What wrought the miracle? Many things. First and foremost I put the solicitude of the authorities for the welfare of the men. Probably forty per cent of those drafted had not been the objects of care since infancy. But no sooner did they arrive in camp than all kinds of mysteriously inquisitive officers began to show a persistent interest in them. Were they clean? Some were not. Some had never been bathed in their lives, or at least since babyhood. A medical officer at Camp Dix told me of one recruit who was so absolutely filthy that no one would touch him; the hair on his body had grown back into his skin; he was alive with vermin. They had to put him on the ground and Scour him with brooms and soft soap. Following the cleanliness inquisitors came the uniformed dentists, who examined every tooth, extracting some, filling others, and issuing peremptory commands about tooth-brushes. Then another uniformed understudy of Providence insisted upon knowing the condition of the man's feet, showing an incomprehensible concern for ingrowing

toe nails. Was not all this enough? No, it was only the beginning. The recruit could not drink water unless it had been ana lyzed, he could not eat meals which had not been tested first by scrupulous official palates, he could not sleep in his bunk unless it were certified to as being correctly made, he could not buy anything at the post exchange except what had been allowed cn sale as pure, he could not even march or drill with his mouth open for fear of germs. So the men began to realize their value; they were worth Uncle Sam's most constant scientific attention. Instead of irritating the men, it gave them a new sense of self-esteem. Possibly they wondered why they had not been worthy of as much solicitude while they were mere citizens, but, at any rate, they were now aware that they were valuable assets. The flattery pleased them even though they seemed to chafe under its application.

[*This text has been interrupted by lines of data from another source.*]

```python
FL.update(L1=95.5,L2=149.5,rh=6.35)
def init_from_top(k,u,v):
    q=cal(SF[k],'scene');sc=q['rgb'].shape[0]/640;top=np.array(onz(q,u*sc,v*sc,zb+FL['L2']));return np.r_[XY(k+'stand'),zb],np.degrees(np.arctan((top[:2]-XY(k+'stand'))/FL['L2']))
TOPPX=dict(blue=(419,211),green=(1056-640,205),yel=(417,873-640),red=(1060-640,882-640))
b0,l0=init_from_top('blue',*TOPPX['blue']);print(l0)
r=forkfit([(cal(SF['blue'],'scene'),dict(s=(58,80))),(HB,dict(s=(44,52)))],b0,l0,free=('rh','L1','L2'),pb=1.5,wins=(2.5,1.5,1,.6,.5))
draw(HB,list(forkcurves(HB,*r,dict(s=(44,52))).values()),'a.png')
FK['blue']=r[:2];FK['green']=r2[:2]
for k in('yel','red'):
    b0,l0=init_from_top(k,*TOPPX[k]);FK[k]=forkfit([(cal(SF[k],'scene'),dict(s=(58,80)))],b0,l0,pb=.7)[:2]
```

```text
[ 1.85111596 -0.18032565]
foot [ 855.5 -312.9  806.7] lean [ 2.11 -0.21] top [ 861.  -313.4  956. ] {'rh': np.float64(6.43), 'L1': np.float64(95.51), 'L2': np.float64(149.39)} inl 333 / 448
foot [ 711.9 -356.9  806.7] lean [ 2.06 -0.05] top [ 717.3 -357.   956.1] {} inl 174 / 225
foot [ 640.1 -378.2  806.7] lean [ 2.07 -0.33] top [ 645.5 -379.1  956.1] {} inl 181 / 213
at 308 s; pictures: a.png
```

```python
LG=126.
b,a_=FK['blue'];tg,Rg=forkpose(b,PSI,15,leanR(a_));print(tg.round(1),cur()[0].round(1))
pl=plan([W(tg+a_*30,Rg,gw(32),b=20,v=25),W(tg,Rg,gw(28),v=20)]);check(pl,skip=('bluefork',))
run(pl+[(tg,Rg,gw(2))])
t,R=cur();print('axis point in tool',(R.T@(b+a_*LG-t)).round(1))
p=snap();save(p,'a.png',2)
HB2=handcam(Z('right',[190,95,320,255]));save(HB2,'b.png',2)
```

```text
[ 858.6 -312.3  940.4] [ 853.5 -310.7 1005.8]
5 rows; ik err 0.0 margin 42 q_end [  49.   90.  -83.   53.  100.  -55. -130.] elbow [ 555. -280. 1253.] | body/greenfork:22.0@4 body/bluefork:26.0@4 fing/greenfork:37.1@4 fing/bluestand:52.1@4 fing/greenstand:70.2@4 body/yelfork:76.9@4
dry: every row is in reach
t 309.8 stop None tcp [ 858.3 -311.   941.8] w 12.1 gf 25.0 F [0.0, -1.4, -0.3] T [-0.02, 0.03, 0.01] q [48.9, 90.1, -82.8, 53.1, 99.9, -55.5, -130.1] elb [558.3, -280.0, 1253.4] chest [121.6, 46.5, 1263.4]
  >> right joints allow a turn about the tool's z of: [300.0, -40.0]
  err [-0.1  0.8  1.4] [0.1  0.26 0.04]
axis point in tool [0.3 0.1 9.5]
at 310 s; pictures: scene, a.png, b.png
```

Naturally and logically there followed the buoyancy of abounding health. The cleanliness, the simple but wholesome fare, the regularity of exercise, the open air, brought something absolutely new to a majority of the men-they felt the surge of a rich vitality in their veins. Thousands and thousands who had only subsisted hitherto began really to live. They had come from the gloomy canyons of our big cities, they had been torn from the cubby-holes of industrial offices, they had left forever the lung-clogging lint of the mill, they had jumped the counter and bade good-by to the effeminacy of the department store; yes, I feel certain that a majority of the men in the cantonments had been liberated from haunts or occupations which sapped their health, and within a month had felt themselves to be reborn.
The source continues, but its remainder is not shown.